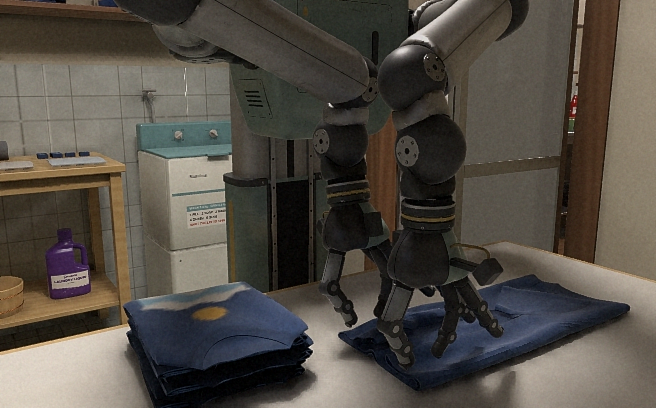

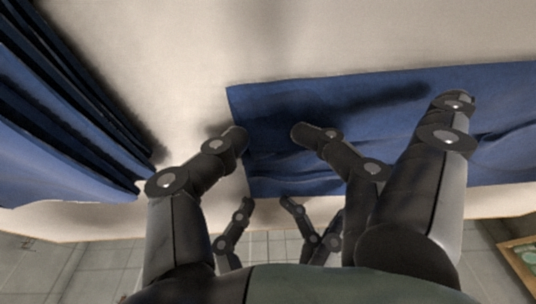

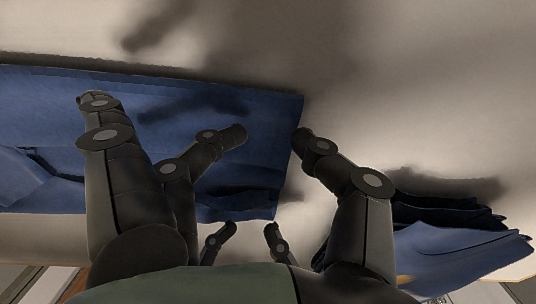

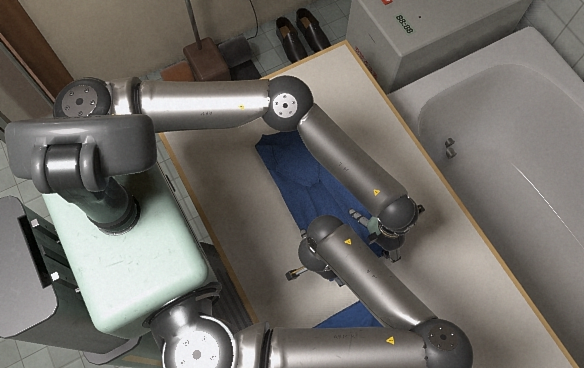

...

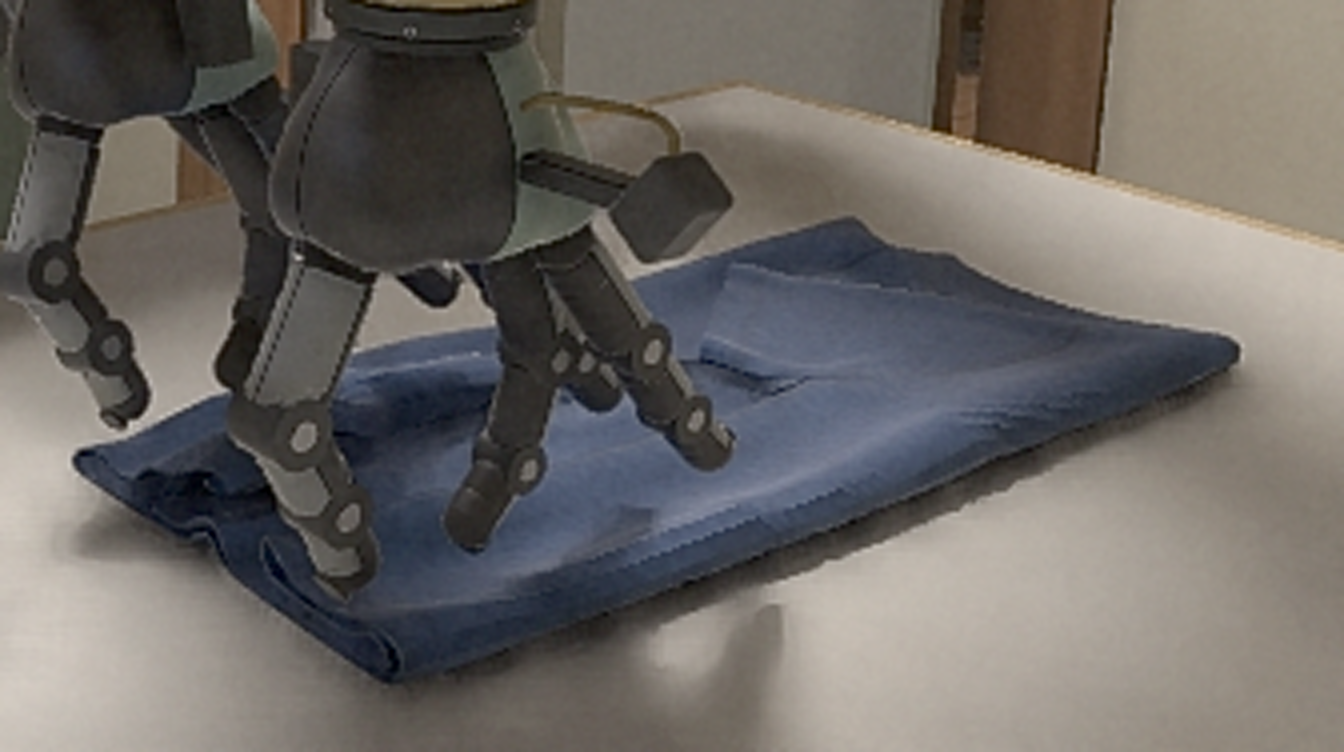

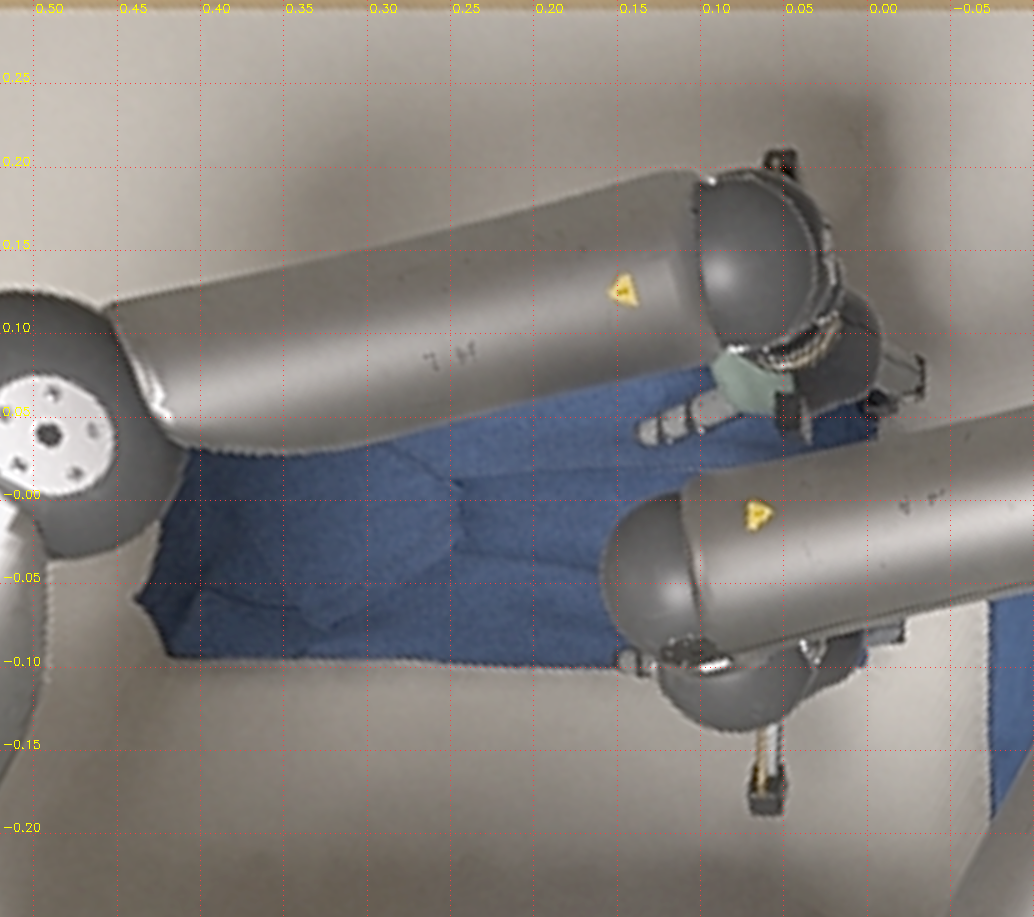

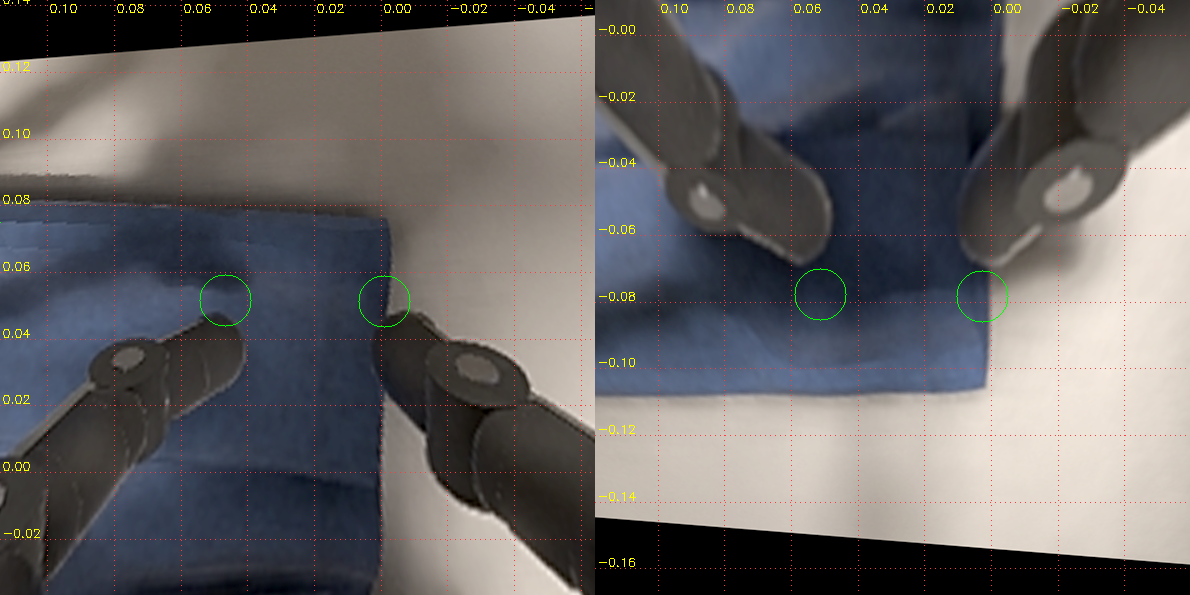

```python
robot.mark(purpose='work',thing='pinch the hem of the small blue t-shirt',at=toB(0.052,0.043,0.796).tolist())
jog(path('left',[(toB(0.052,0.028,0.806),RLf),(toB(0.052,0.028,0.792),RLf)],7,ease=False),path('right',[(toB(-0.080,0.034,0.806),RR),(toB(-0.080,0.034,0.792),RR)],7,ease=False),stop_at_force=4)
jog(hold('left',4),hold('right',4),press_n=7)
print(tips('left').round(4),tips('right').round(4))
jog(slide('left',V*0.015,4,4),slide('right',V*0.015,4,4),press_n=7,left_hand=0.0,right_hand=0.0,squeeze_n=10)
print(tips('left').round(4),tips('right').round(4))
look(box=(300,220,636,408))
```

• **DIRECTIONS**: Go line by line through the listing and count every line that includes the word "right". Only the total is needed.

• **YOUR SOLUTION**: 5